Dans la guerre moderne, la réalité physique et la perception narrative sont inextricablement liées.

Une armée peut réussir un encerclement opérationnel dans le Donbass et des batteries de défense côtière peuvent bloquer la navigation dans le détroit d’Ormuz, mais si les dirigeants politiques refusent de communiquer, de diffuser et de défendre ces victoires avec détermination sur la scène internationale, l’adversaire exploitera ce vide à son avantage.

Donald Trump sait qu’un mensonge répété avec conviction à un micro en direct a plus d’impact qu’une vérité murmurée dans un communiqué de presse d’ambassade.

Il compte sur la passivité de ses adversaires pour qualifier de triomphes des fiascos militaires, pour rebaptiser une piraterie avérée une “prise des ressources pétrolières” et pour présenter des replis stratégiques comme des coups de maître.

En restant passifs, en respectant les règles diplomatiques et en considérant les relations publiques comme une mise en scène sans importance, Moscou et Téhéran commettent une faute stratégique.
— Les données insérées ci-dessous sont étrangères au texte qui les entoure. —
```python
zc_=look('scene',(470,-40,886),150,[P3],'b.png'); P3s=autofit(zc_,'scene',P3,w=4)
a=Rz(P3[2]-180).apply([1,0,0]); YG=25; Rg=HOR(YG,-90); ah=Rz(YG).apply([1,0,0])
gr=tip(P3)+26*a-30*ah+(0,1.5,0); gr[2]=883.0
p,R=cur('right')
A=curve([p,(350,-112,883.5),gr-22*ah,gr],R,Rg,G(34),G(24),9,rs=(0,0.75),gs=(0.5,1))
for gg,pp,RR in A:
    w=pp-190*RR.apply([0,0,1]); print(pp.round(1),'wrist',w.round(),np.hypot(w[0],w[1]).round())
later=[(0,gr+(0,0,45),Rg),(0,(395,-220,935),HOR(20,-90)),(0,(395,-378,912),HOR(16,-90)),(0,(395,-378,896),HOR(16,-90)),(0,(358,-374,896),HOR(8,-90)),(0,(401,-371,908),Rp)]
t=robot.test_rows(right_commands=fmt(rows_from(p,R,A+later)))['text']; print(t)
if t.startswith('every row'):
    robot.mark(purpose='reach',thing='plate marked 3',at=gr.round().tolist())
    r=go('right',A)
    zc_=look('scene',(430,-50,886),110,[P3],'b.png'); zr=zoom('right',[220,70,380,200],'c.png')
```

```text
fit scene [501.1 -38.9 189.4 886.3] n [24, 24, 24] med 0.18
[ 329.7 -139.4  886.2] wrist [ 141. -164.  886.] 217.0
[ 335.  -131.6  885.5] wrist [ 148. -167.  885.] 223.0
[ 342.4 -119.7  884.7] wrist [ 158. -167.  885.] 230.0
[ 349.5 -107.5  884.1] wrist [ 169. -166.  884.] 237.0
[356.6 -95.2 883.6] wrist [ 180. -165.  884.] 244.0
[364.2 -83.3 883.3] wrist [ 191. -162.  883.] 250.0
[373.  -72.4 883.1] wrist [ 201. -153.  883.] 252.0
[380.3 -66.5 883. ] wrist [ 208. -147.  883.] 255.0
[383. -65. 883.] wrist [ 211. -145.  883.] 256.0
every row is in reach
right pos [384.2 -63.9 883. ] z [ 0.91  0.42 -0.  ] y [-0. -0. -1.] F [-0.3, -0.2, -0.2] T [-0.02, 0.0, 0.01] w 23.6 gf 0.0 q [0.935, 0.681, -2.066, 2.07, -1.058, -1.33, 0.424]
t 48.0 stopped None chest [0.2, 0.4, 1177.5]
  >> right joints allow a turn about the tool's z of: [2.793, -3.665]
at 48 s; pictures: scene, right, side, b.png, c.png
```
Ils abandonnent des millions de citoyens à travers le monde occidental avides d’informations honnêtes et critiques à l’égard du discours dominant.

Tant que les adversaires de l’hégémonie unipolaire occidentale ne traiteront pas le théâtre de guerre de l’information avec la même froideur tactique, la même rapidité et la même précision qu’ils appliquent aux lignes de front physiques, ils continueront à remporter la guerre terrestre sur le plan tactique tout en laissant un empire en déliquescence et sans scrupules dicter sa vision de la réalité au monde entier.